Many of his fans believe Gulzar deserved the national award a couple of decades earlier for the most romantic lines ever penned for a film song that featured in Khamoshi - ‘Humne dhekhi hai in aankhon ki mehekti khushboo, haath se choon ke inhe rishto ka ilzaam na do, sirf ehsaas hai ye rooh se mehsoos karo, pyar ko pyar hi rehne do, koi naam na do’ (I have felt the lingering fragrance of those eyes, don’t try and touch it with your hands to brand it as a relationship, it is only a sensation, this thing they call love, feel it with your soul and let it remain at that, don’t cubbyhole it with a name).
A worthy successor to that one is ‘Katra katra milti hai, katra katra jeene do, zindagi hein behne do, pyaasi hoon mein pyaasi rehne do’ from Ijazat. (I can only quench it drop by drop, I can only live it drop by drop, there is life, let it flow, I am thirsty, let me remain thus). A song that unpretentiously sighs the longing of a woman in love.

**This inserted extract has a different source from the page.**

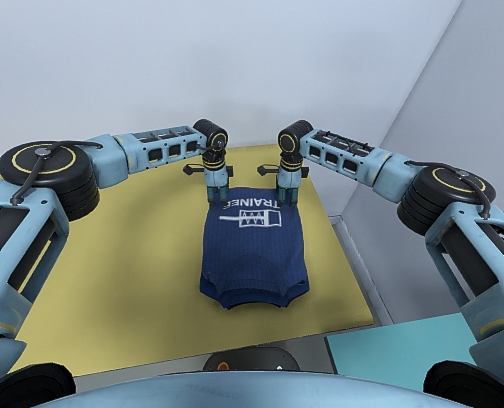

But the two most pithy and powerful lines swathed in passion happen in a song from an inconsequential film Swayamvar. ‘Tumhari nighahen bahut bolti hai, zara apni nazron par palkein gira do’. (Your eyes speak of too many things, please cover your gaze with your eye lids).
Gulzar has an extraordinary gift for capturing the maverick spirit of the wondering heart. One of his earlier songs went ‘Hawaaon pe likh do, hawaaoon ke naam, ek anjaan rahgir ka salaam’ (Write on the breeze, dedicate it to the breeze, an unknown wonderer’s salutations!) In the same vein, nearly two decades later he wrote ‘Ay Zindagi gale laga le, humne bhi har ek gam ko ghale se lagaya hain, hain na…’ ( Hey Life, please embrace me just like I have embraced all the sorrows…)

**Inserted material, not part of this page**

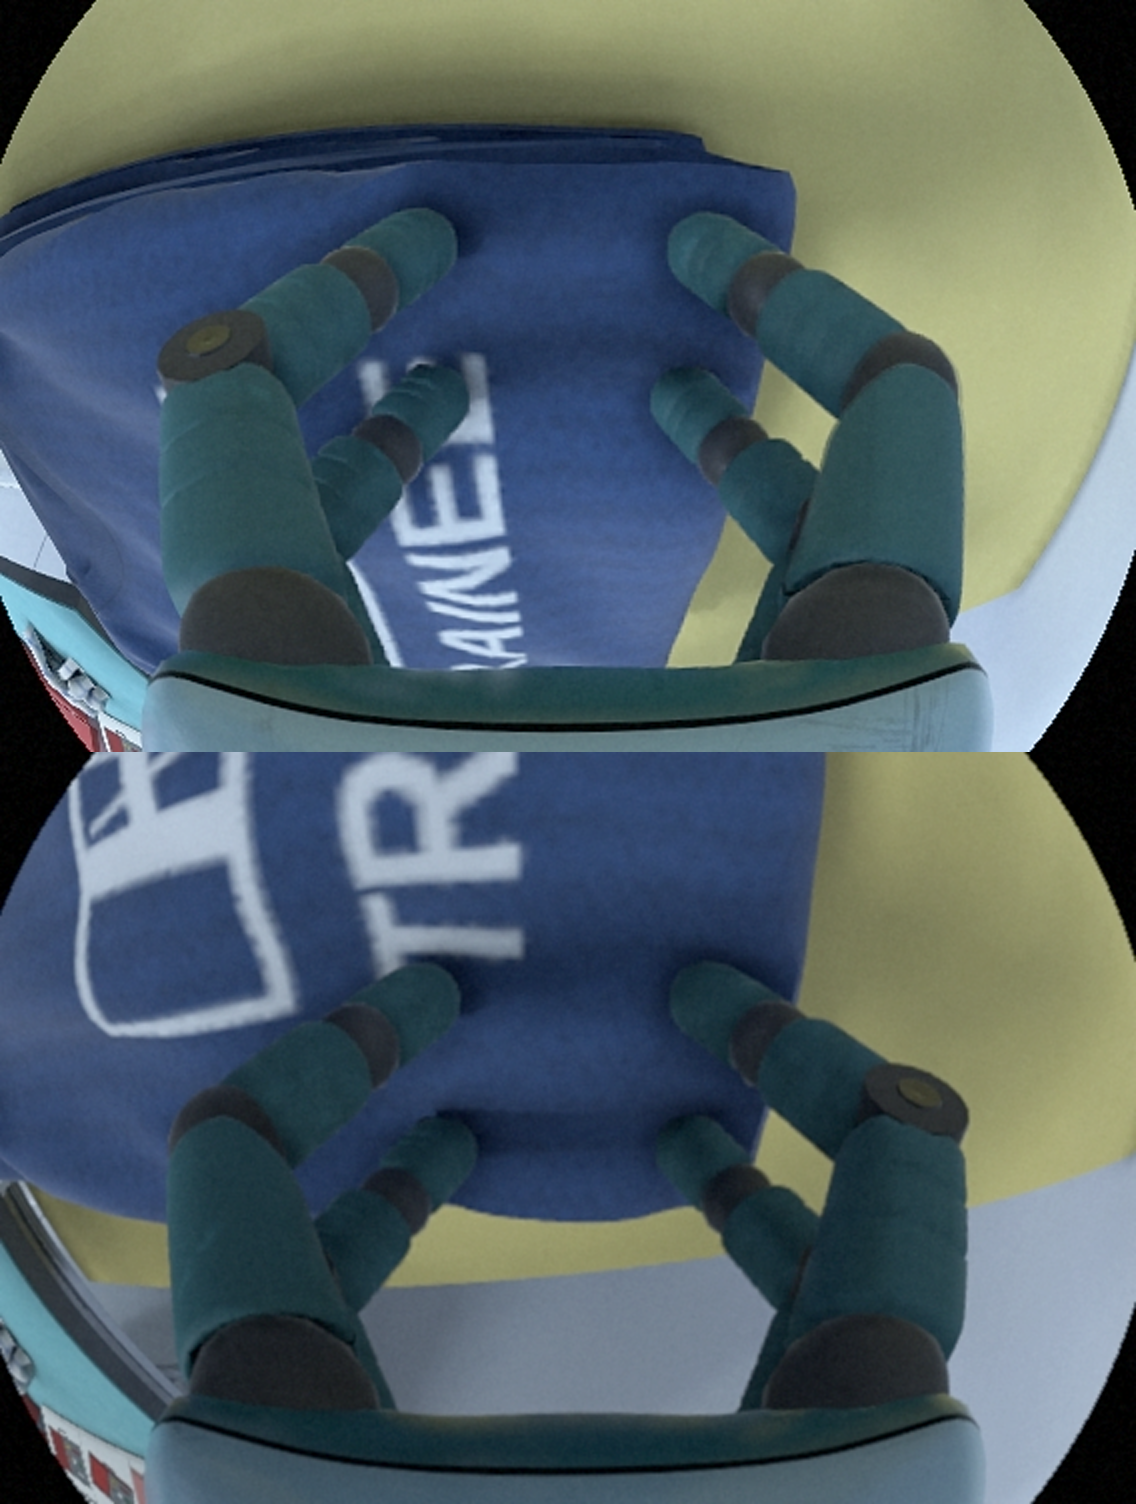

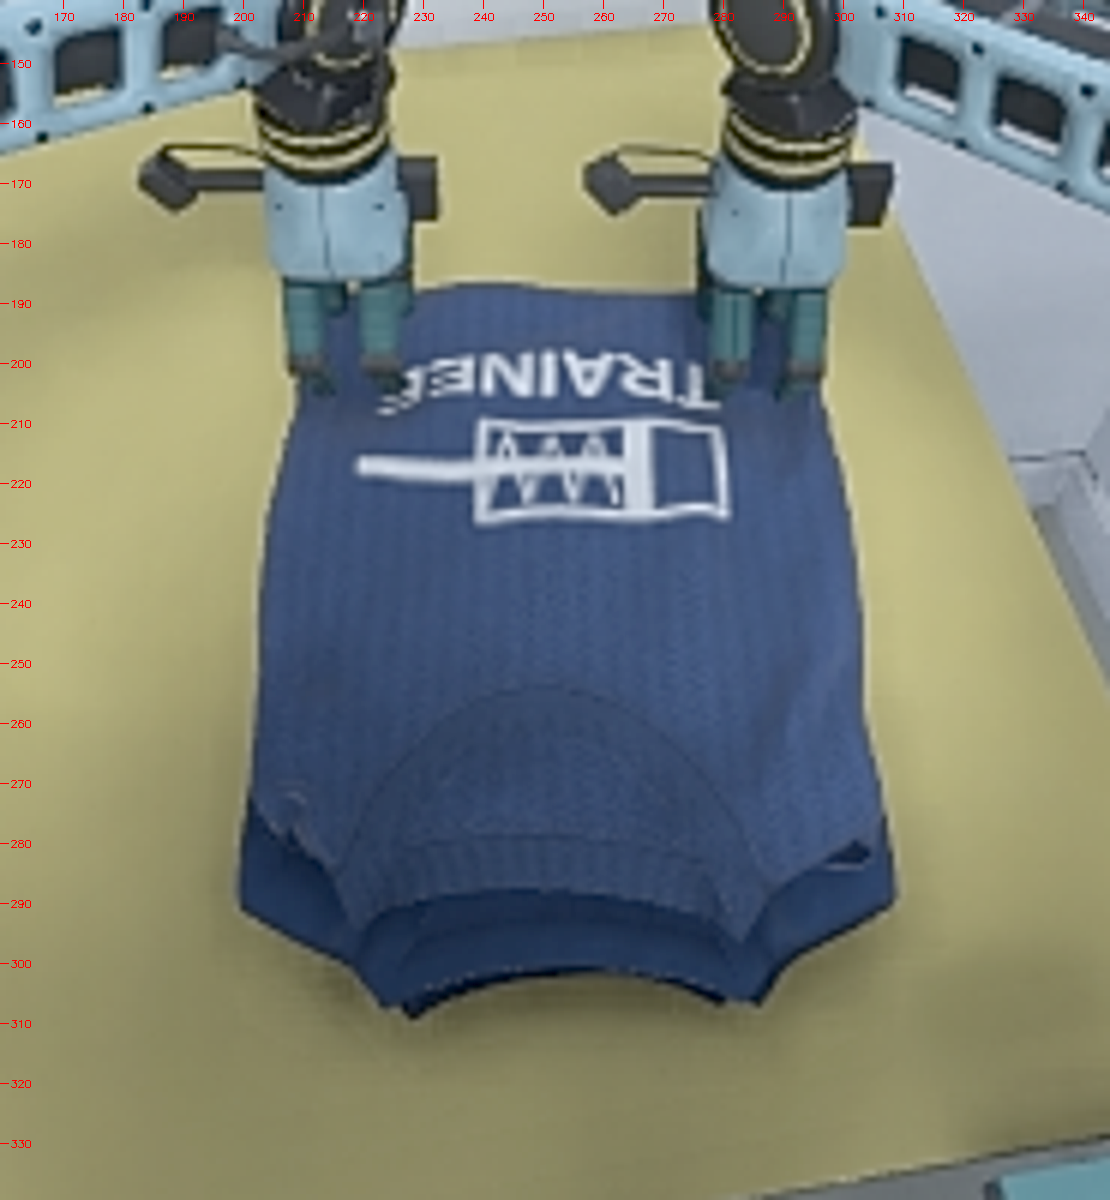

No wonder, getting the better of the restless spirit featured as the opening bhajan in Guddi, the song that introduced Jaya Bhaduri to movie goers. ‘Hum ko man ki shakti dena, man vijay kare, doosroon ke jai se pehle khud ko jai kare.’ (Give us the strength to capture this mind of ours so that before we capture others we are able to overpower our restless souls.)

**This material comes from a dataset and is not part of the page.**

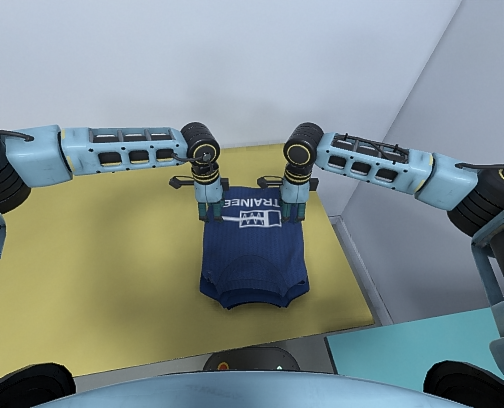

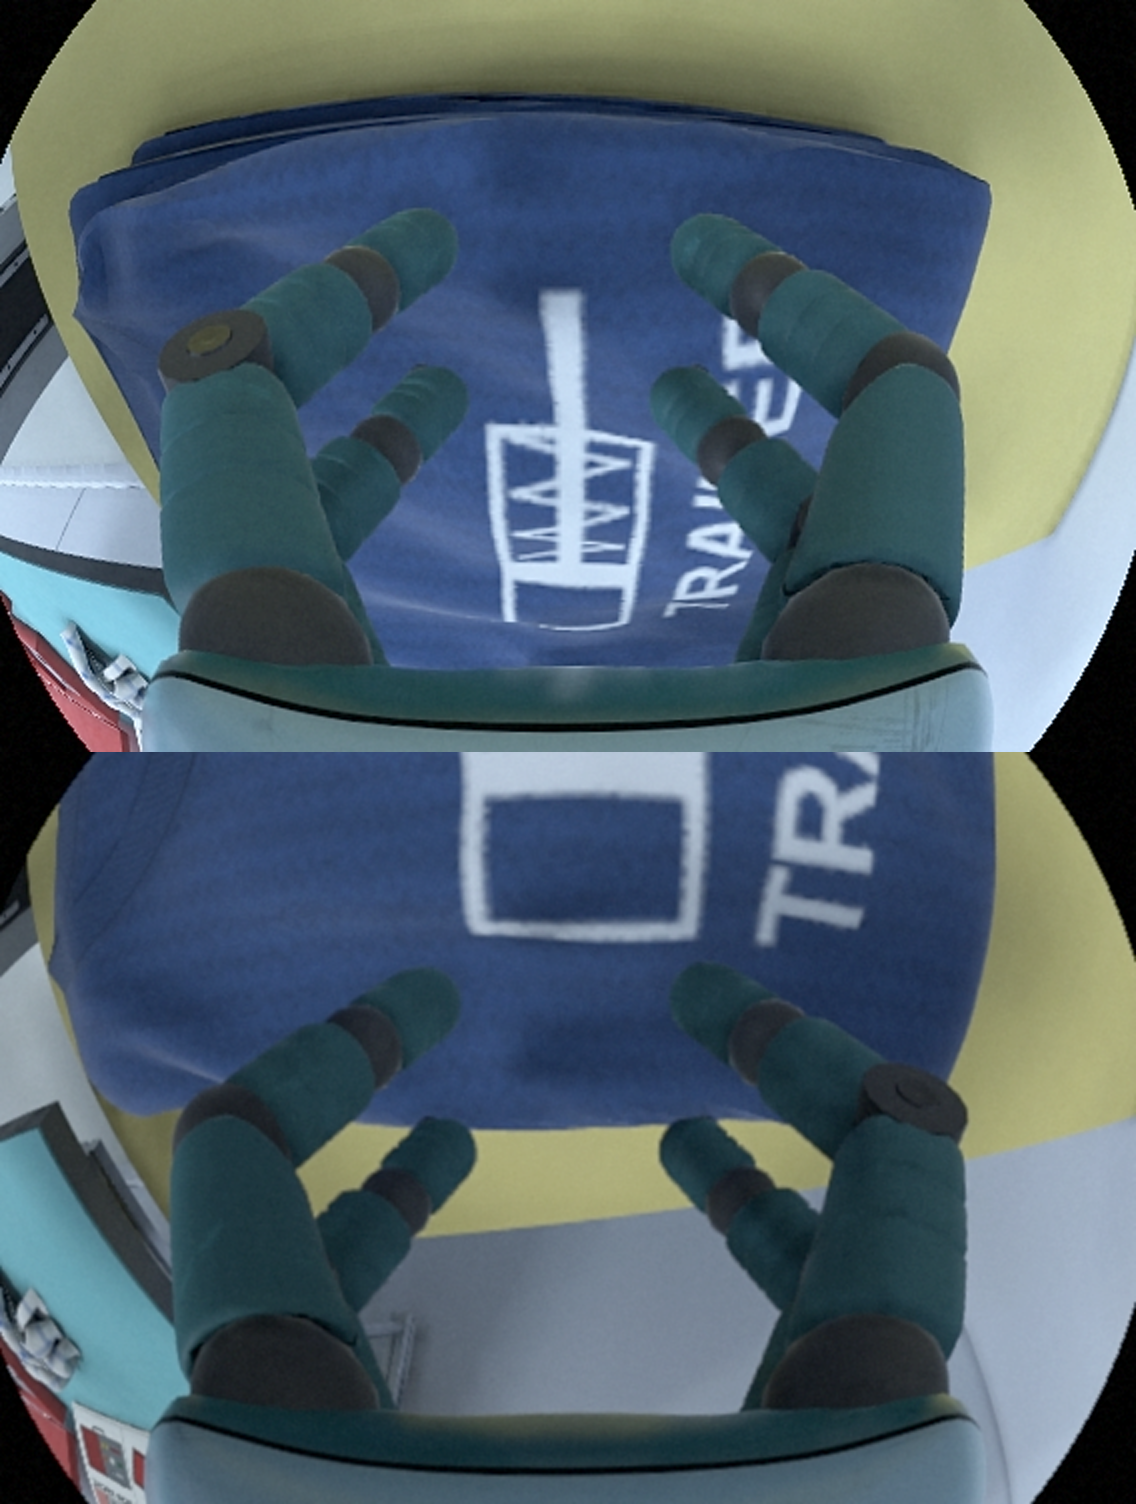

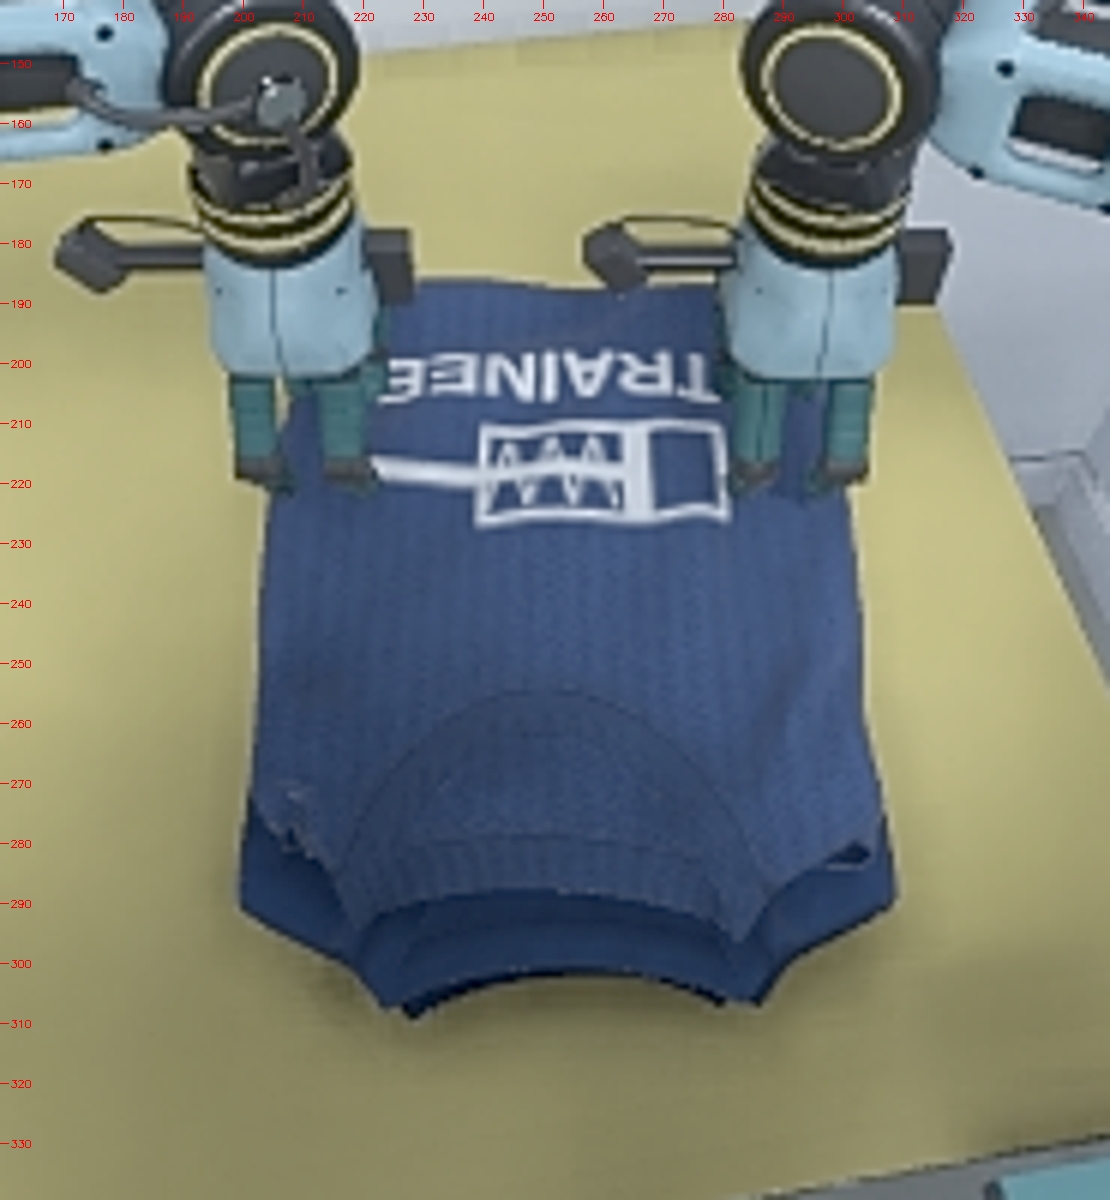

Hututu, the last film Gulzar directed was a critical and commercial failure. But as poet lyricist he remains unchallenged in the Hindi film scenario as was evident from two of last year’s releases - Filhaal and Saathiyaa. In Filhaal, the man endearingly implores his beloved to ‘ungliyoon mein pehen lo ye rishta’ (Wear the relationship in your fingers) and the title track of Saathiya, an ode to the tinkling laugher of the beloved, is punctuated with classic Gulzar imagery ‘barf giri ho vaadi mein, un mein lipti simti hui, aur hansi teri goonje, un mein lipti simti hui, baat kare dhuan nikle, garam garam ujla dhuan, naram naram ujla dhuan.’ (In the snow clad valley, you are swathed in wool, your laughter echoes, and you are swathed in wool, and from your mouth emerges smoke, the warm and fair smoke, the soft and fair smoke).
Clearly at sixty-seven, Gulzar is a veteran but his lyrics still have all the passion of an adolescent in love.